Pathogenic Properties of Bacilli not Belonging to the B. cereus Group

Bacilli other than members of the B. cereus group are only rarely associated with food spoilage, such as ropy bread and incidents of foodborne gastroenteritis. Toxin-producing strains of B. licheniformis, a normally harmless contaminant in dairy products, have been related to a few food poisoning incidents.

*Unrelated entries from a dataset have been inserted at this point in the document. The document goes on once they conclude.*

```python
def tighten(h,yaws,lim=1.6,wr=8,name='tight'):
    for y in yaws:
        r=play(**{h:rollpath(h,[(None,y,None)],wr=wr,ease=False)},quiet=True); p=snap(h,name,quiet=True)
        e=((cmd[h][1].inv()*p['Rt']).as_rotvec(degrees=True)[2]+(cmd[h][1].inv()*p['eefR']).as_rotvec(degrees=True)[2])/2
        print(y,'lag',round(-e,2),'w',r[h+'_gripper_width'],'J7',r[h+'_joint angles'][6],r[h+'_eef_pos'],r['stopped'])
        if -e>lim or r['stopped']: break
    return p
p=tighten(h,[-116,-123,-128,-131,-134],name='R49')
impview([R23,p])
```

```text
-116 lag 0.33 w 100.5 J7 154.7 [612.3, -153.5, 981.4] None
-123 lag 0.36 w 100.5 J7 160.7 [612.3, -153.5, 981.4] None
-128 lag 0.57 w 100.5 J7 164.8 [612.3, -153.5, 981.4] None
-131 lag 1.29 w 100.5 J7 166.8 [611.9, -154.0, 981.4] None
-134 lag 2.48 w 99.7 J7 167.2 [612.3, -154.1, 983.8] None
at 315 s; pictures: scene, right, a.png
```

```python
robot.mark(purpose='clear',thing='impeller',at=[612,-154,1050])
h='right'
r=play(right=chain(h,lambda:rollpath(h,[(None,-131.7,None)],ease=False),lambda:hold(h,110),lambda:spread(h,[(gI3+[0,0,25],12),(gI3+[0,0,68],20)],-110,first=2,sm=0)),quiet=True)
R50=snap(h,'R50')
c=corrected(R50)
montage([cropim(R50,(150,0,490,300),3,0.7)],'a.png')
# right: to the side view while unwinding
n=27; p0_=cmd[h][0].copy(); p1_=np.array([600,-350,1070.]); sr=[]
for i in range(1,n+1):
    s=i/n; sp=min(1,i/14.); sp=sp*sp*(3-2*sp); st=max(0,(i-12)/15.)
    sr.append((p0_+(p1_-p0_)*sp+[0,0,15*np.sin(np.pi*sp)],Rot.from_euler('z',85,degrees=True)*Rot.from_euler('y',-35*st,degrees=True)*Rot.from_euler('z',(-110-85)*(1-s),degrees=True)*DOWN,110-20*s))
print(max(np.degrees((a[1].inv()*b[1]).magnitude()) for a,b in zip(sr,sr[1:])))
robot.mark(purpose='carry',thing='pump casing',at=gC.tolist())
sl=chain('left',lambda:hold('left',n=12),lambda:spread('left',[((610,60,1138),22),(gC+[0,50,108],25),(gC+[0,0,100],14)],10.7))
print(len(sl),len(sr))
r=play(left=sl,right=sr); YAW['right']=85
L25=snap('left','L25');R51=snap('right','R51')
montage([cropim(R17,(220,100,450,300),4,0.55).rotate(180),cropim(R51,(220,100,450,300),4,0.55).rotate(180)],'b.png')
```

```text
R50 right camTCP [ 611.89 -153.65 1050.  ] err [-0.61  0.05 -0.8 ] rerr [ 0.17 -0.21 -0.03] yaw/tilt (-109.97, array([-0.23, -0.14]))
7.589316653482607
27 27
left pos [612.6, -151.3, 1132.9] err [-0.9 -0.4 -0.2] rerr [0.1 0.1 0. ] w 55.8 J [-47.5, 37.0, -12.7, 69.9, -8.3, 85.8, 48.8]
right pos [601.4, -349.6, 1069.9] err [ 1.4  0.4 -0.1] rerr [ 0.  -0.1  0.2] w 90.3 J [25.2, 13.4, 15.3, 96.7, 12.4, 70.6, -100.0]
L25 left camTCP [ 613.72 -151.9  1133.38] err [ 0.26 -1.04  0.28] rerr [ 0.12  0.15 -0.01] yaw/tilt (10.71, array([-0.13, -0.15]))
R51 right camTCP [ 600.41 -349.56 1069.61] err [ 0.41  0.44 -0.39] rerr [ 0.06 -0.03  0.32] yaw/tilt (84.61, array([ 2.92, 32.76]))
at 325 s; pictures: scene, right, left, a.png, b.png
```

These strains have been isolated from raw milk and industrially produced baby food [34]. The toxigenic B. licheniformis strains are biochemically indistinguishable from type strain DSM13 , but produce a toxin that is similar in many physicochemical properties to cereulide, the emetic toxin of B. cereus. Cereulide is a dodecadepsipeptide structurally resembling valinomycin. This peptide toxin is nonribosomally synthesized, and B. licheniformis as well as many other Bacillus spp. are known to produce several peptides such as the antibiotics bacitracin and amoebicin. B. lichenifo-mis is used to produce industrial enzymes on a large scale, and has the recognized-as-safe status with the United States Food and Drug Administration. The recently finished genome project for B.lichenifomis DSM13 confirmed the absence of described virulence factors [35, 36] in addition to the known ability to form a poly-y-D-glutamate capsule that has been described as an important virulence factor in B. anthracis [37]. Most notably, the cereulide biosynthetic genes are absent in this strain.